Daddy bathes his little son in the bathroom and yells to his wife:
- Mash, Vaska is eating foam!
And after a couple of minutes:
- Masha, count up, she's really tasty!
The wife says to her husband:
- Mom and dad are coming to visit us. The train arrives on June 22 at 4 am.
- Just like the Nazis in 1941… - grumbles the husband.
Children and school
Where there are jokes about mom, there are jokes about school. In "science" the child spends many hours. And sometimes they also leave for an extension.
Son says to mother:
- No more going to school! Well her. Again Sidorov will trip, Petrov will push, and Ivanov will put buttons on the chair…
- Son, dear, but you have to. Firstly, you are already forty, and secondly, you are the directorschools.
Somehow a teacher came to a student-loser:
- Come on, Vovochka, call your mom!
- Mom is at work!
- Call dad then!
- Dad is hiding too!
- Dad, did you also go to school when you were a kid?
- Of course son, and never missed class!
- Well, you see, I told you that it makes no sense to spend so much time on this school!
- Hooray! Vacation! - mom and dad shouted and, cheerfully tossing the diary, ran around the room.
What a smart and kind boy we are growing
And the last portion. As the name suggests, the most life-affirming and positive.
- Mom, give me a hundred rubles!
- Why?
- I'll give them to that poor grandfather over there.
- What a great guy you are! What kind! Where is grandpa?
- Hey, he sells ice cream.
- Why don't you eat? the mother asks her son. - He himself said that he was hungry as a wolf!
- Where did you see the wolf eating salad and porridge?
- Granny, is it true that evil must be repaid with good?
- Yes, granddaughter, it is.
- Then give me a ten - I broke your glasses.
A little boy is sitting in the sandbox and eating something.
- What are you chewing?
- I don't know, it crawled on its own…
- How are you at school, son?
- I don't want to talk to the father of a loser!
Letter from son frompioneer camp: "Dear mom and dad, I live well. Yesterday we had a boxing competition. I'm sending toothpaste and a brush. I won't need them anymore."

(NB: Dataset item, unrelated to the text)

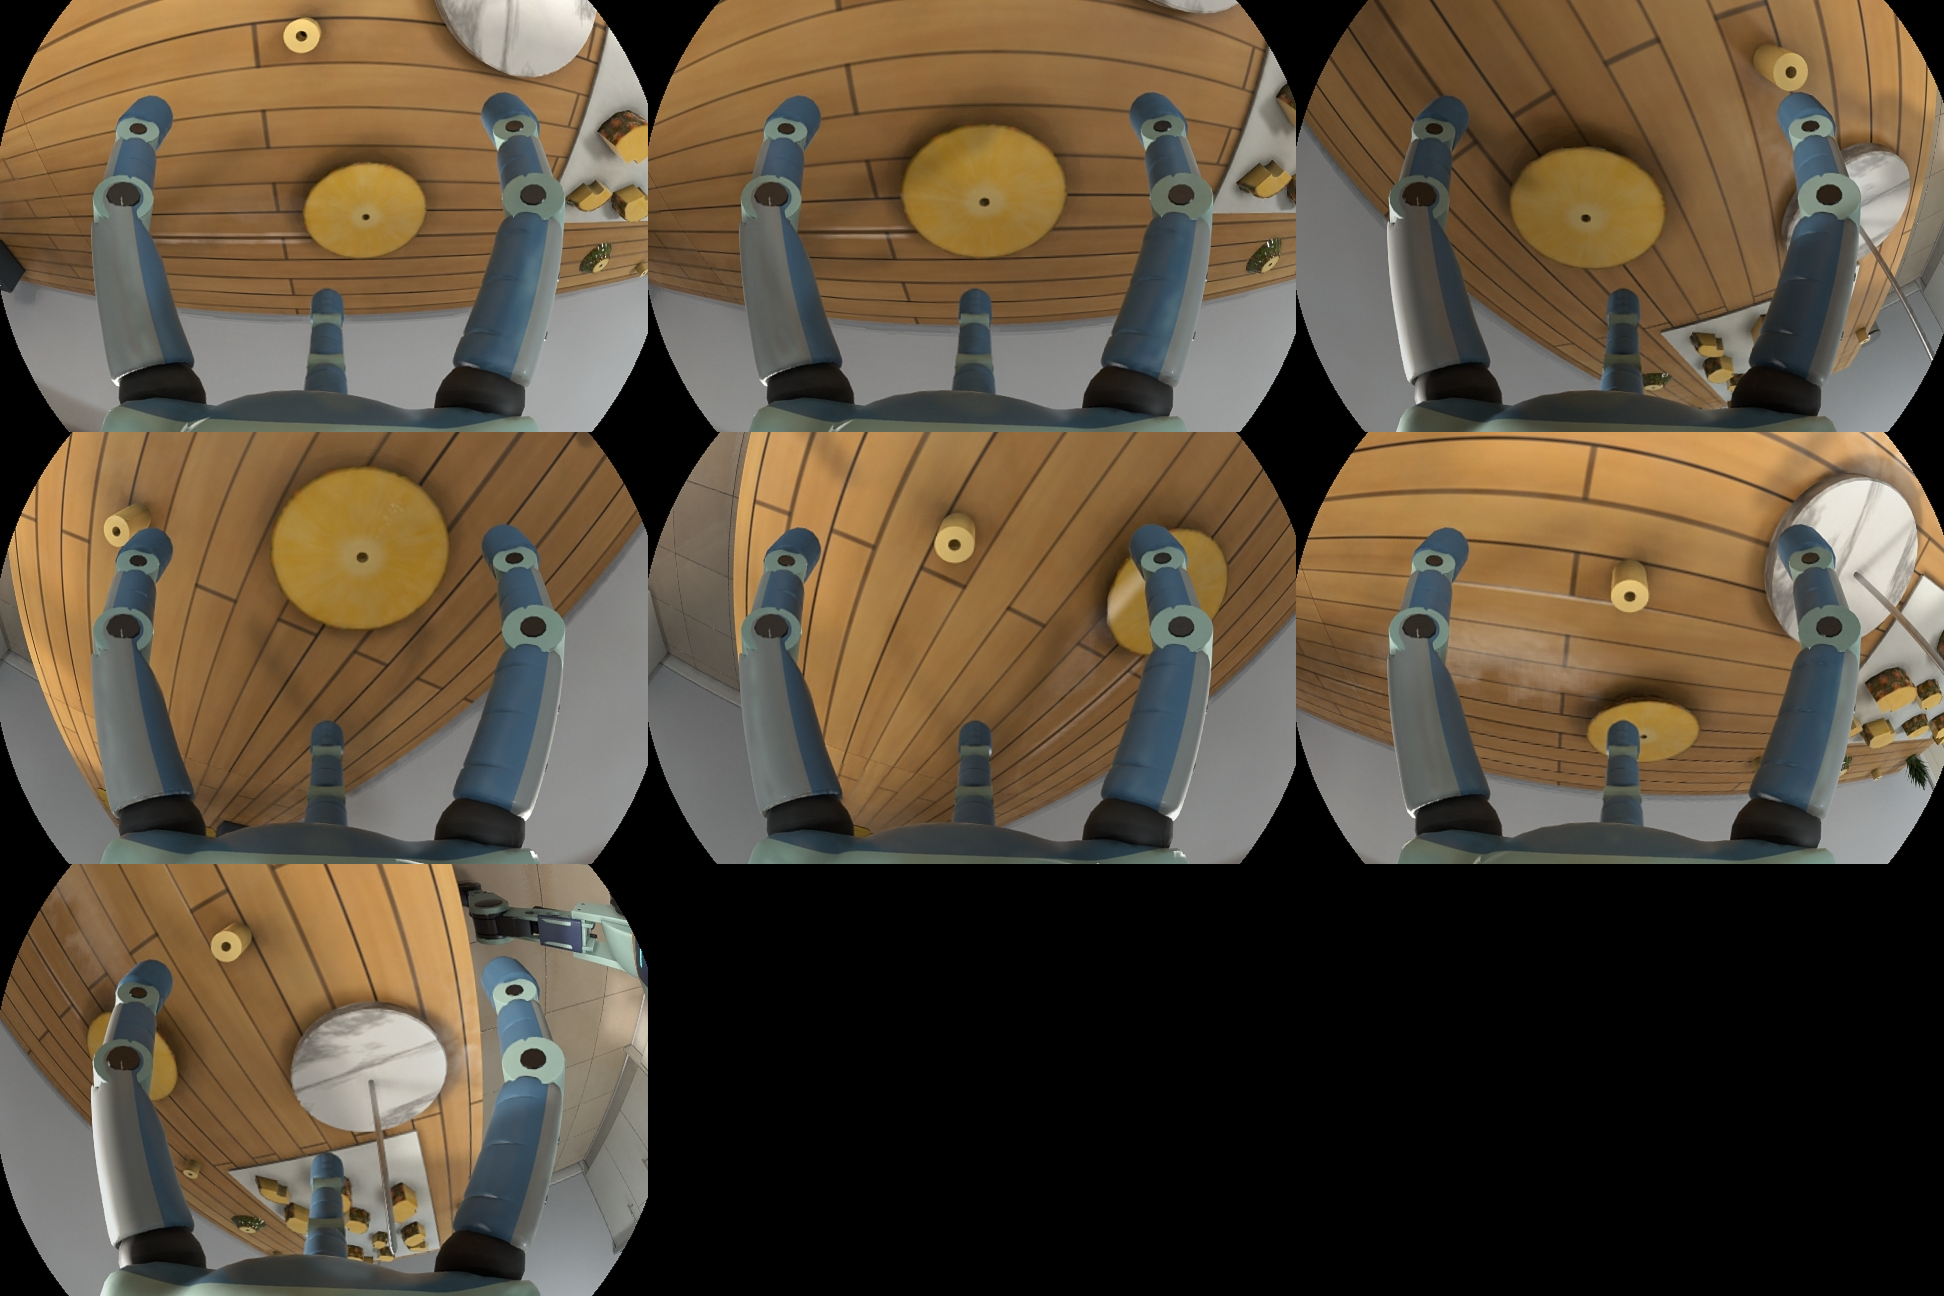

The teacher told the lesson that children used to be given unusual names. For example, Oyushminald - which meant "Otto Yulievich Schmidt on an ice floe." Or Dazdraperma - "Long live May Day!".
Vovochka says thoughtfully:
- And I should have been named Triperok. My birthday is the thirty-first of October.
Son screaming from hallway:
- Mom-ah!
- Why are you yelling? - answers the mother from the room. - Come here, tell me normally what happened…
The son came and asks:
- I stepped in the mud, where can I wash my sandals?
We hope these funny jokes cheer you up.